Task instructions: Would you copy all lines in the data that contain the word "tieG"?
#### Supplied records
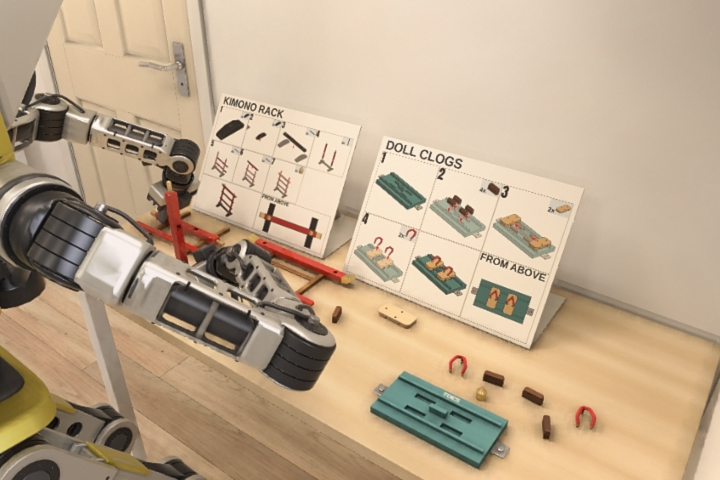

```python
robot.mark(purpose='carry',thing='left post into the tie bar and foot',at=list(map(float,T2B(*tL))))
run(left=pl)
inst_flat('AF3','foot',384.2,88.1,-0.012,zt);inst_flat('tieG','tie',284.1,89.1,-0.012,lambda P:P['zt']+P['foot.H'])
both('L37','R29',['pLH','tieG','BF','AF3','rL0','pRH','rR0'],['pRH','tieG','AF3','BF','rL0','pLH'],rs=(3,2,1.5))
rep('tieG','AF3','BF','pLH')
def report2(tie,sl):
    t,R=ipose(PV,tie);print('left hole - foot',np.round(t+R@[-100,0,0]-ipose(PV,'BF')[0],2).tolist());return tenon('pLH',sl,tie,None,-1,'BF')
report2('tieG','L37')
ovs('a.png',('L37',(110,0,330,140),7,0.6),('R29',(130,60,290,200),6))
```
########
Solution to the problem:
inst_flat('AF3','foot',384.2,88.1,-0.012,zt);inst_flat('tieG','tie',284.1,89.1,-0.012,lambda P:P['zt']+P['foot.H'])
both('L37','R29',['pLH','tieG','BF','AF3','rL0','pRH','rR0'],['pRH','tieG','AF3','BF','rL0','pLH'],rs=(3,2,1.5))
rep('tieG','AF3','BF','pLH')
report2('tieG','L37')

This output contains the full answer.